So, how does genuine inclusion and ditching behaviourism and coercion address any of this heaving pile of toxic trauma? Isn’t that going to add to the budget and the teachers’ workload? Isn’t it going to mean bad behaviour will increase? The answer is NO.

Research into schools that have used trauma-informed behaviour management – where the stress and the stressors are addressed instead of the behaviour – has shown an 80% decrease in behavioural issues, including suspensions and exclusions. This 80% represents a significant number of students lives and futures saved. Handling behavioural issues currently take up a considerable amount of time, both inside and outside the classroom. Not to mention the money wasted in supporting current punitive measures.

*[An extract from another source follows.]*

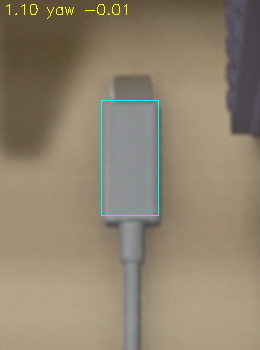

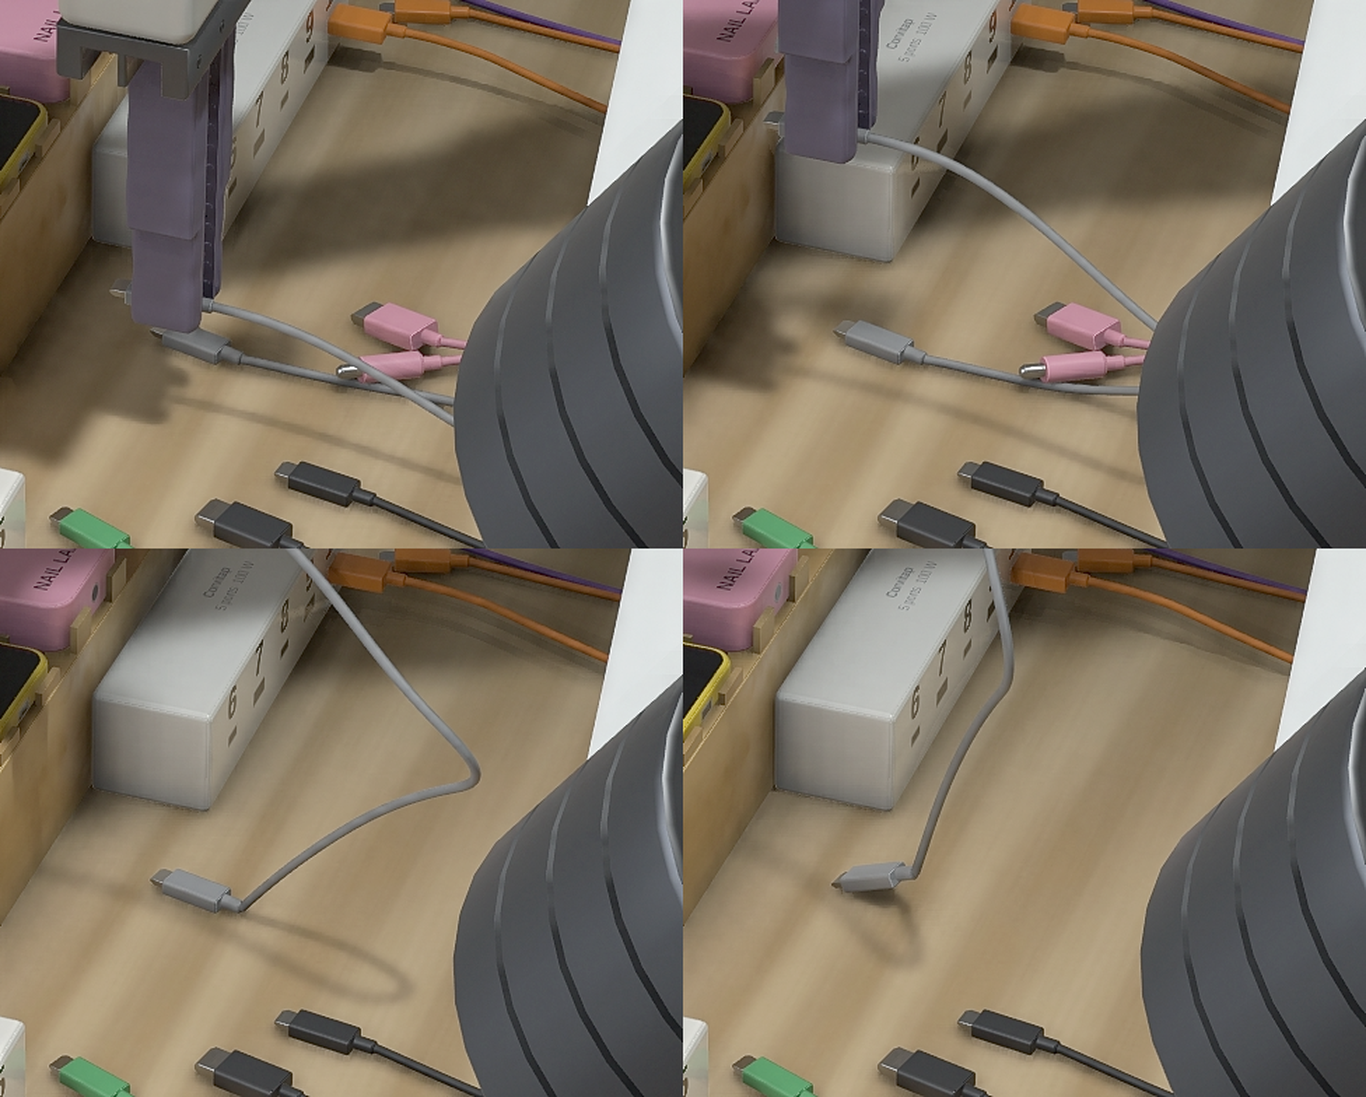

At the moment, we have performative inclusion based around student support documents that take a lot of time and money to produce. And a lot of time and money spent by schools fighting them to avoid ongoing perceived costs of accommodation. If we stopped using the paradigm that there is one ‘proper’ neurology of neurotypical and all other neurologies are defective versions that need fixing, then a whole new route opens up.

Universal design becomes the norm, and accommodations are naturally in place from day one. Movement breaks are included in lessons that help calm Panic Monkey and Dino Brain and boost processing capacity. Wiggle boards are available for chairs. Stim toys can be used by all students. All children are given the autonomy to listen to instructions in whichever way they can focus best. Group interactions are properly facilitated and supported, understanding that different communication styles need to be accommodated. Also, understanding that group work can cause anxiety and overwhelm for a lot of students and knowing how to manage that. A safe retreat area is available in each classroom that ANY child can use if they are feeling overwhelmed.

Hours on tickbox ‘differentiation’, that makes no real impact, is removed. Money and time on support documents are removed – the parent identifies the accommodations needed for their child – and they are believed. Students don’t have to wait until they are completely broken before the school acknowledges they need support. Hours of therapy isn’t needed to repair the damage caused by the schools insisting on waiting – or refusing to accommodate, full stop.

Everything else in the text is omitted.